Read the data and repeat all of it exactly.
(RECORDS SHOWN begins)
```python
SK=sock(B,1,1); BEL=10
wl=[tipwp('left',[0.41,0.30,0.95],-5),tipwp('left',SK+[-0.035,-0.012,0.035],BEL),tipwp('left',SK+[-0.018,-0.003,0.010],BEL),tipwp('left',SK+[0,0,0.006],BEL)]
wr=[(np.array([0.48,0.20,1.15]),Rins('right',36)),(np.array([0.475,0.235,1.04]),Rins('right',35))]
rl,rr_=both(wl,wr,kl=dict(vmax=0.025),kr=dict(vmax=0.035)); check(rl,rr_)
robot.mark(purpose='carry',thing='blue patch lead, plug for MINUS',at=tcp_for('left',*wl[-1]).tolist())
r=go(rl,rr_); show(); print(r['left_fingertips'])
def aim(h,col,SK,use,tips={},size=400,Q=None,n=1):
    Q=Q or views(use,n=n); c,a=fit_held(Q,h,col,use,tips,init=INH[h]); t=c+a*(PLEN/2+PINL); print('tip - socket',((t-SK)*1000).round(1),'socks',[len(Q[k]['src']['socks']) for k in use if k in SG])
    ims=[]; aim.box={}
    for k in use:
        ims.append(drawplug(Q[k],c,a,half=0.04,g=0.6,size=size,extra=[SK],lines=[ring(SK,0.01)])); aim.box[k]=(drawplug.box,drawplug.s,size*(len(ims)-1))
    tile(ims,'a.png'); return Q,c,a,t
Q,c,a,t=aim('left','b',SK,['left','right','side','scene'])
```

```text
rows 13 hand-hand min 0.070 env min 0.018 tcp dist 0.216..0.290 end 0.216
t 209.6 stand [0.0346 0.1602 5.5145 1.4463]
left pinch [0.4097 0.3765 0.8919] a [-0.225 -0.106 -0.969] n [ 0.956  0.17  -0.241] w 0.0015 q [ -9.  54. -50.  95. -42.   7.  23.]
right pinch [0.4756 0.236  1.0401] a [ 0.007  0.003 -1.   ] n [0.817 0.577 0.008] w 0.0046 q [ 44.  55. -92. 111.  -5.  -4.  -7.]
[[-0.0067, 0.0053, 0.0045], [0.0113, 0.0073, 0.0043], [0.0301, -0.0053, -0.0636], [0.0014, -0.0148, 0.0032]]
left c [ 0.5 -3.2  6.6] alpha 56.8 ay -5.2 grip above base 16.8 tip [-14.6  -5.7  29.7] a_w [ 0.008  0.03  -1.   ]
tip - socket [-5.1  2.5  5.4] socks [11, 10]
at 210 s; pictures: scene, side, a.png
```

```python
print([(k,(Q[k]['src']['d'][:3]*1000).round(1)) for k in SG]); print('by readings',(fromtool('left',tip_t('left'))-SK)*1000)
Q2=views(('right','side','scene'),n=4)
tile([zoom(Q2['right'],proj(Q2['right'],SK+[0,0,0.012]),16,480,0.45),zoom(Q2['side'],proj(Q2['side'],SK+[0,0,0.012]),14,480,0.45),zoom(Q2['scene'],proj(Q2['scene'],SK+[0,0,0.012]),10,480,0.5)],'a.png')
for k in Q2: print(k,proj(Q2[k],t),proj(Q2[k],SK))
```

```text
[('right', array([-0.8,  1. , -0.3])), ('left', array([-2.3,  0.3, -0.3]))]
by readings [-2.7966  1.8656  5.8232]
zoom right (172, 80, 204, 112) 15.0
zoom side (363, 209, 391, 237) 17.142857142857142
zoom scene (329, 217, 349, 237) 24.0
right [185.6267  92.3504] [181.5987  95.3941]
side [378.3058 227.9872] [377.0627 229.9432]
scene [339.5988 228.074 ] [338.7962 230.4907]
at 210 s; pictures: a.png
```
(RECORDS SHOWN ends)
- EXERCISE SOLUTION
```python
SK=sock(B,1,1); BEL=10
wl=[tipwp('left',[0.41,0.30,0.95],-5),tipwp('left',SK+[-0.035,-0.012,0.035],BEL),tipwp('left',SK+[-0.018,-0.003,0.010],BEL),tipwp('left',SK+[0,0,0.006],BEL)]
wr=[(np.array([0.48,0.20,1.15]),Rins('right',36)),(np.array([0.475,0.235,1.04]),Rins('right',35))]
rl,rr_=both(wl,wr,kl=dict(vmax=0.025),kr=dict(vmax=0.035)); check(rl,rr_)
robot.mark(purpose='carry',thing='blue patch lead, plug for MINUS',at=tcp_for('left',*wl[-1]).tolist())
r=go(rl,rr_); show(); print(r['left_fingertips'])
def aim(h,col,SK,use,tips={},size=400,Q=None,n=1):
    Q=Q or views(use,n=n); c,a=fit_held(Q,h,col,use,tips,init=INH[h]); t=c+a*(PLEN/2+PINL); print('tip - socket',((t-SK)*1000).round(1),'socks',[len(Q[k]['src']['socks']) for k in use if k in SG])
    ims=[]; aim.box={}
    for k in use:
        ims.append(drawplug(Q[k],c,a,half=0.04,g=0.6,size=size,extra=[SK],lines=[ring(SK,0.01)])); aim.box[k]=(drawplug.box,drawplug.s,size*(len(ims)-1))
    tile(ims,'a.png'); return Q,c,a,t
Q,c,a,t=aim('left','b',SK,['left','right','side','scene'])
```

```text
rows 13 hand-hand min 0.070 env min 0.018 tcp dist 0.216..0.290 end 0.216
t 209.6 stand [0.0346 0.1602 5.5145 1.4463]
left pinch [0.4097 0.3765 0.8919] a [-0.225 -0.106 -0.969] n [ 0.956  0.17  -0.241] w 0.0015 q [ -9.  54. -50.  95. -42.   7.  23.]
right pinch [0.4756 0.236  1.0401] a [ 0.007  0.003 -1.   ] n [0.817 0.577 0.008] w 0.0046 q [ 44.  55. -92. 111.  -5.  -4.  -7.]
[[-0.0067, 0.0053, 0.0045], [0.0113, 0.0073, 0.0043], [0.0301, -0.0053, -0.0636], [0.0014, -0.0148, 0.0032]]
left c [ 0.5 -3.2  6.6] alpha 56.8 ay -5.2 grip above base 16.8 tip [-14.6  -5.7  29.7] a_w [ 0.008  0.03  -1.   ]
tip - socket [-5.1  2.5  5.4] socks [11, 10]
at 210 s; pictures: scene, side, a.png
```

```python
print([(k,(Q[k]['src']['d'][:3]*1000).round(1)) for k in SG]); print('by readings',(fromtool('left',tip_t('left'))-SK)*1000)
Q2=views(('right','side','scene'),n=4)
tile([zoom(Q2['right'],proj(Q2['right'],SK+[0,0,0.012]),16,480,0.45),zoom(Q2['side'],proj(Q2['side'],SK+[0,0,0.012]),14,480,0.45),zoom(Q2['scene'],proj(Q2['scene'],SK+[0,0,0.012]),10,480,0.5)],'a.png')
for k in Q2: print(k,proj(Q2[k],t),proj(Q2[k],SK))
```

```text
[('right', array([-0.8,  1. , -0.3])), ('left', array([-2.3,  0.3, -0.3]))]
by readings [-2.7966  1.8656  5.8232]
zoom right (172, 80, 204, 112) 15.0
zoom side (363, 209, 391, 237) 17.142857142857142
zoom scene (329, 217, 349, 237) 24.0
right [185.6267  92.3504] [181.5987  95.3941]
side [378.3058 227.9872] [377.0627 229.9432]
scene [339.5988 228.074 ] [338.7962 230.4907]
at 210 s; pictures: a.png
```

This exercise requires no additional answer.